HDP Merkez Yürütme Kurulu, Diyarbakır’da katledilen eski Diyarbakır Baro Başkanı Tahir Elçi’nin 3. ölüm yıldönümünde yazılı açıklama yaptı.

Açıklamada, “Türkiye halklarının ve tüm demokrasi güçlerinin vicdanını yaralayan bu cinayet açığa kavuşturulmadığı sürece, toplumsal barış ve adaletin sağlanması için adım atılmıyor demektir. Tahir Elçi için adalet sağlanıncaya değin, bu davanın takipçisi olacak ve görevini yerine getirmekten imtina eden tüm iktidar odaklarını ve yargıyı ifşa etmeye, sorumlu tutmaya devam edeceğiz” denildi.

HDP Merkez Yürütme Kurulu’nun açıklaması şu şekilde:

Tam üç yıl önce, Dört Ayaklı Minare’nin hemen yanı başında, faili meçhul bir cinayetin kurbanı olan Diyarbakır Baro Başkanı Tahir Elçi’nin cinayetine ilişkin soruşturmada, yetkililerin kayıtsızlığı ve ciddiyetsizliği, ne yazık ki cinayetin ilk gününden bugüne değin aralıksız sürmektedir.
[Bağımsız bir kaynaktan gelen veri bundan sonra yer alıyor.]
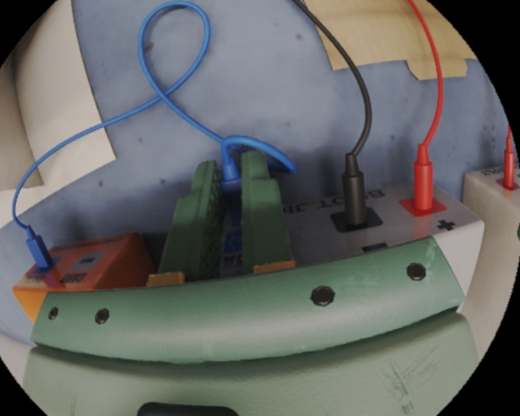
Yaratılan korku atmosferi altında dahi, barış ve demokrasi talebini yüksek sesle ve cesurca ifade etmekten bir an bile geri durmamış olan Tahir Elçi cinayetinden bugüne; iki Başbakan, bir Adalet Bakanı, bir İçişleri Bakanı ve yönetim şekli değişmiş, ancak cinayeti çözmeye yönelik ilgisizlik olduğu gibi sürmüştür. İsimler değişse de, bu tür davalarda takınılan tutum aynıdır.

2015’ten bugüne, soruşturma dosyasına tek bir şüpheli bile eklenmemiştir. Cinayetin işlendiği anda silahı ile orada bulunan kolluk güçlerinin, şüpheli sıfatı ile ifadesi alınmazken, bu kişiler dosyaya tanık olarak eklenmiş, mermi çekirdeği arayışına gidilmemiş, olay yeri incelemesi layıkıyla yapılmamıştır. Cinayet mahallini gören kameraların çözümü yapılmamış, niçin yapılmadığına dair tatmin edici bir yanıt da verilmemiştir.
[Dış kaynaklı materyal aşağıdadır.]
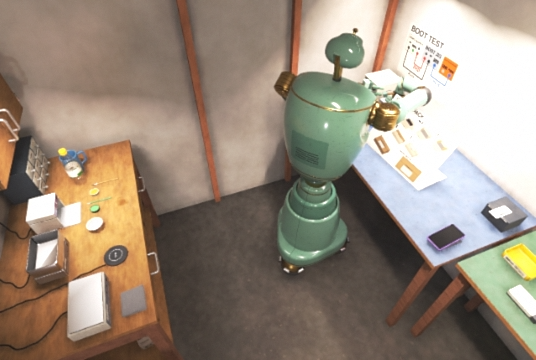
Soruşturmaya yönelik kayıtsızlık bu durumda iken, AKP güdümlü savcılar, sosyal medya hesaplarında Tahir Elçi fotoğrafı paylaşan yurttaşlara yönelik inceleme başlatmış, bu kişilere yönelik ‘örgüt propagandası’ ve ‘suç ve suçluyu övmek’ suçlamalarıyla bir yıldan yedi yıla kadar hapis istemiyle dava açma aymazlığını göstermiş, Elçi’ye suçlu sıfatı atfetmeye girişmiştir.

OHAL sürecinde ise, Van Çatak’ta bulunan Tahir Elçi parkının ismi kayyum tarafından değiştirilmiş, Elçi’ye dair tüm izler silinmeye çalışılmıştır.

İktidarın Tahir Elçi cinayetine tavrı, doksanlardan bugüne değin işlenmiş tüm faili meçhul cinayetlere yönelik devlet tavrı ile aynıdır. Elçi’nin takip ettiği Uğur Kaymaz, Kulp, Roboski davaları ile Kuşkonar ve Koçağılı köylerinin bombalanması, Lice ve Temizöz davalarında alınan kararlar göz önünde bulundurulduğunda, aynı ‘örtbas etme’ ve ‘sürüncemede bırakma’ tutumunun, Elçi cinayetine ilişkin soruşturma dosyasında da devam ettiği görülmektedir.

Türkiye halklarının ve tüm demokrasi güçlerinin vicdanını yaralayan bu cinayet açığa kavuşturulmadığı sürece, toplumsal barış ve adaletin sağlanması için adım atılmıyor demektir. Tahir Elçi için adalet sağlanıncaya değin, bu davanın takipçisi olacak ve görevini yerine getirmekten imtina eden tüm iktidar odaklarını ve yargıyı ifşa etmeye, sorumlu tutmaya devam edeceğiz. Tahir Elçi şahsında barış umudunu ve arayışını yok etmek isteyenleri, onu linç edenleri, edilmesine neden olanları, bu siyasi cinayeti azmettiren ve destekleyenleri asla unutmayacağız. Değerli Tahir Elçi’yi katledilişinin üçüncü yılında bir kez daha saygıyla anıyoruz.